Well. if EPNS on an item means its plated with something other than silver, I'll be first in the queue to sue . or report to Trading Standards, Harrods, all the London auction houses, the London Silver Vaults' traders and many others.LOL It's been a standard trade term, and mark, for a silver plated item for as long as I can remember, and certainly as long as I've been buying silver and plate.

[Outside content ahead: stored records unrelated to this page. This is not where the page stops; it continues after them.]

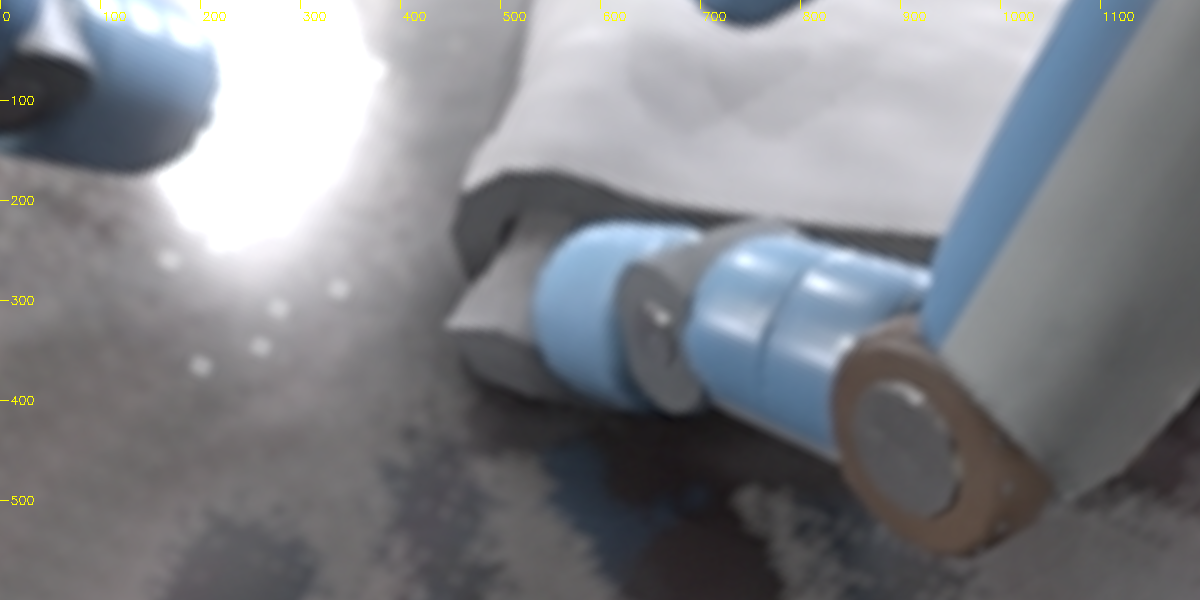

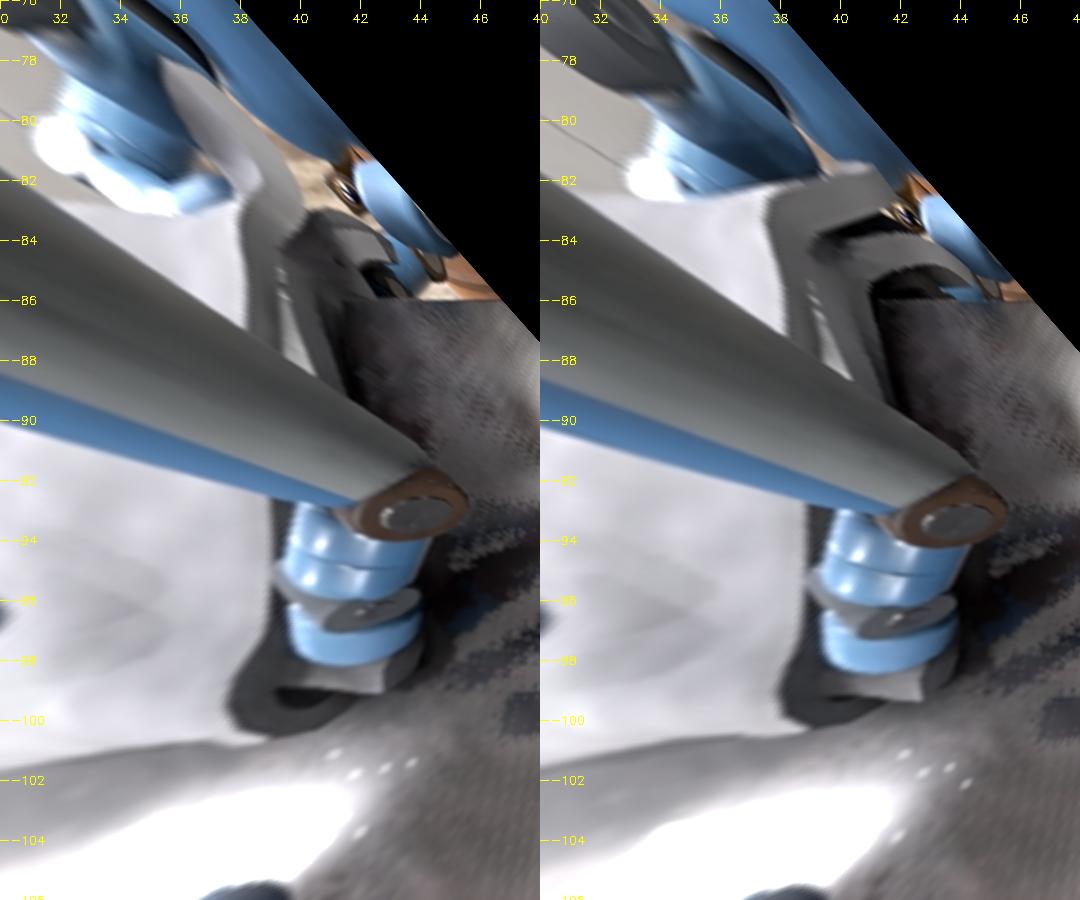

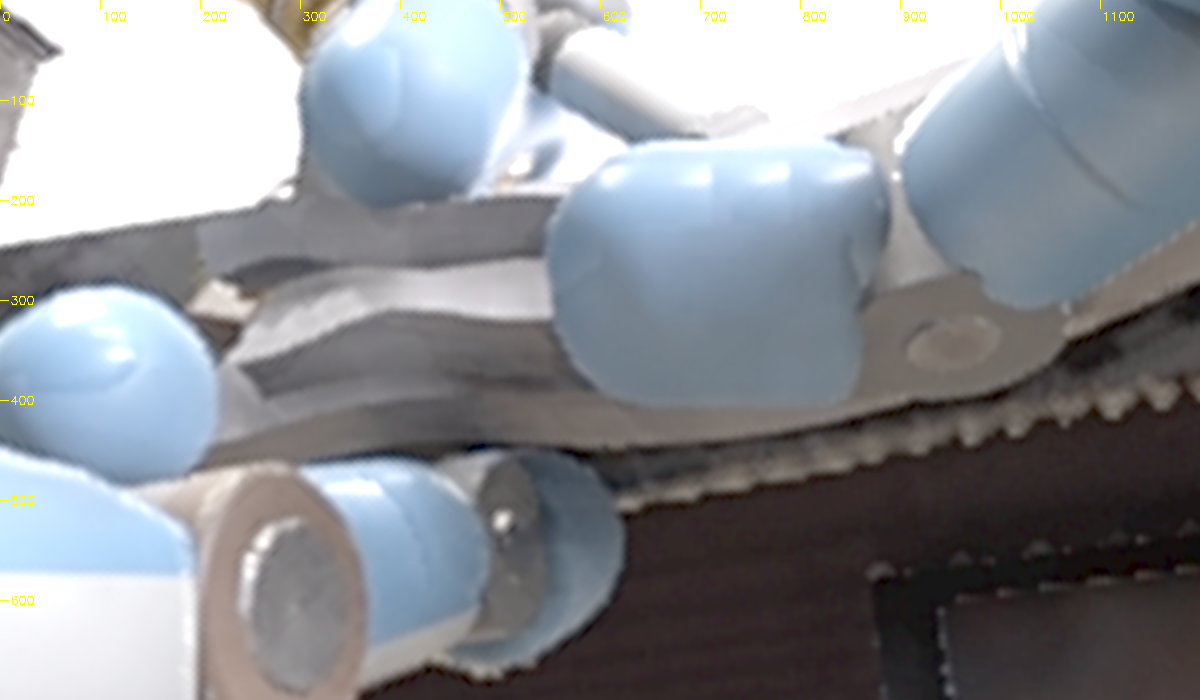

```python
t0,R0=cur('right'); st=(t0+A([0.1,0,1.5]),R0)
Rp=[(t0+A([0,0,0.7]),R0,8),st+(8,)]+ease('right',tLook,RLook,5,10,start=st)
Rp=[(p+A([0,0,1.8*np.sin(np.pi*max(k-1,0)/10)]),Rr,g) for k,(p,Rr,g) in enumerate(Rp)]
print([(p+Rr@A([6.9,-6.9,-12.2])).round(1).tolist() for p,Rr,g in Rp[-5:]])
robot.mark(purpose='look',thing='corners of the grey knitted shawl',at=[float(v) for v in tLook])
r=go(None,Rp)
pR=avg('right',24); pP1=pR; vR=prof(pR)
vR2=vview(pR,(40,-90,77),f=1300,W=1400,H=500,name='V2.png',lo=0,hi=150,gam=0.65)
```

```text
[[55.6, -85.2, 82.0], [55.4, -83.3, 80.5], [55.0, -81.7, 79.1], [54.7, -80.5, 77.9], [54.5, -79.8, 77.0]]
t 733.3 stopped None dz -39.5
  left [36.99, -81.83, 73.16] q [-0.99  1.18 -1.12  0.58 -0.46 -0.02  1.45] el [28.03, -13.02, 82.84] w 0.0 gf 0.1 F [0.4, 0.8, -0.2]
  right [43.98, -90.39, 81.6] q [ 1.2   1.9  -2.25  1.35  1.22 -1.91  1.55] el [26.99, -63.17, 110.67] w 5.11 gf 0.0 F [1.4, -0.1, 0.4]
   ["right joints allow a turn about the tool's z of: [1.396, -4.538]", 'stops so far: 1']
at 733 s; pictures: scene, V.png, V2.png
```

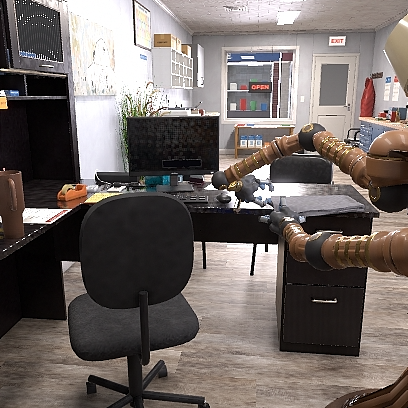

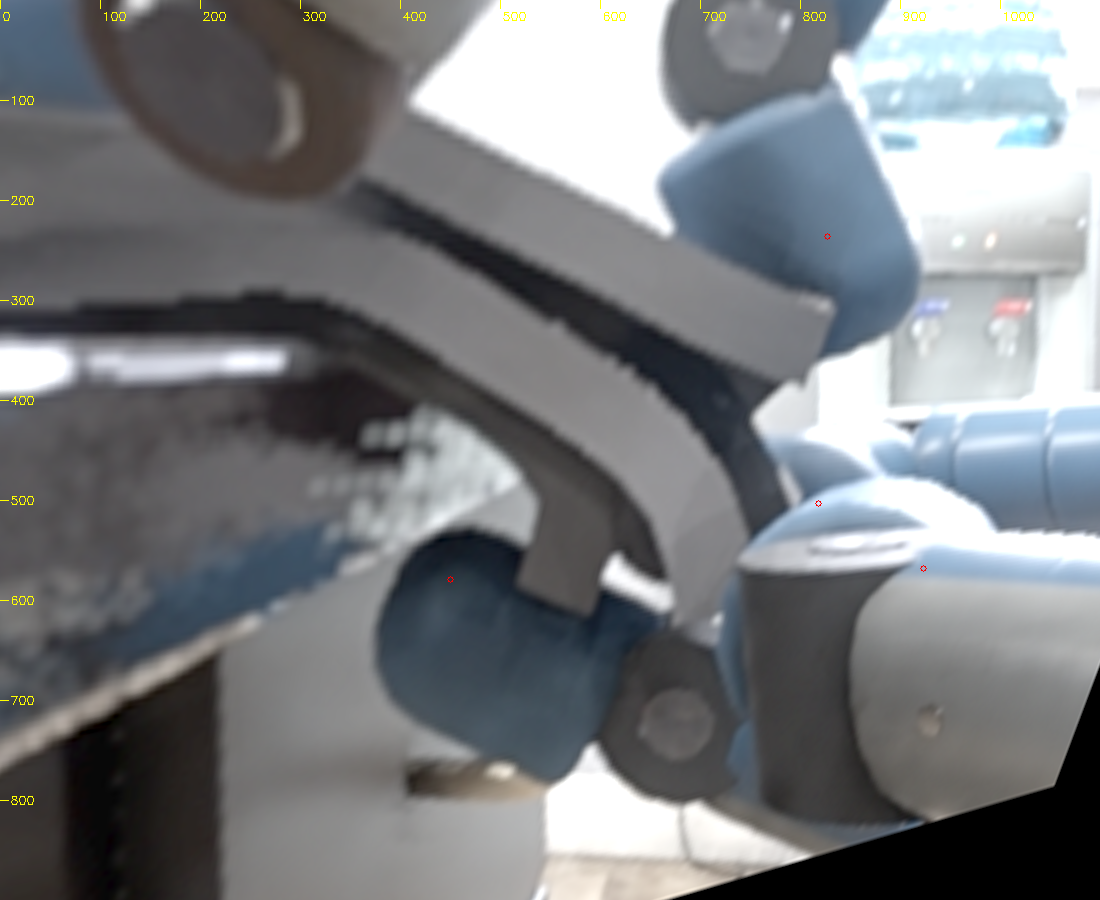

Nickel silver is 'German silver' and, as said,contains no silver itself. It's chosen as the base metal alloy for silver plating because it doesn't bleed (show a reddish colour ) when the plating wears off through constant polishing. The old metal used would show through as red,hence the term 'bleed'.
Strictly speaking (and I have this from an Assay Office), silver plate means solid silver (not pure silver, but one of the standard alloys of silver which come in various degrees of fineness, similar to 9 carat, 14 carat and 18 carat gold). This should be carefully distinguished from "silver plated", but, unfortunately, it frequently isn't. here's the quote from the Assay Office (Birmingham):
You are quite right that the term 'plate' is the traditional and correct word for solid precious metal; in the past, used more to refer to silver, but more recently to all precious metals. 'Plated', therefore, refers strictly to articles of base metal constitution with a thin covering of precious metal.
Rojash, why don't you read things before you get on your high horse.

"Chuck's answer is the only correct one. i.e. it is silver plated onto nickel silver," is not correct.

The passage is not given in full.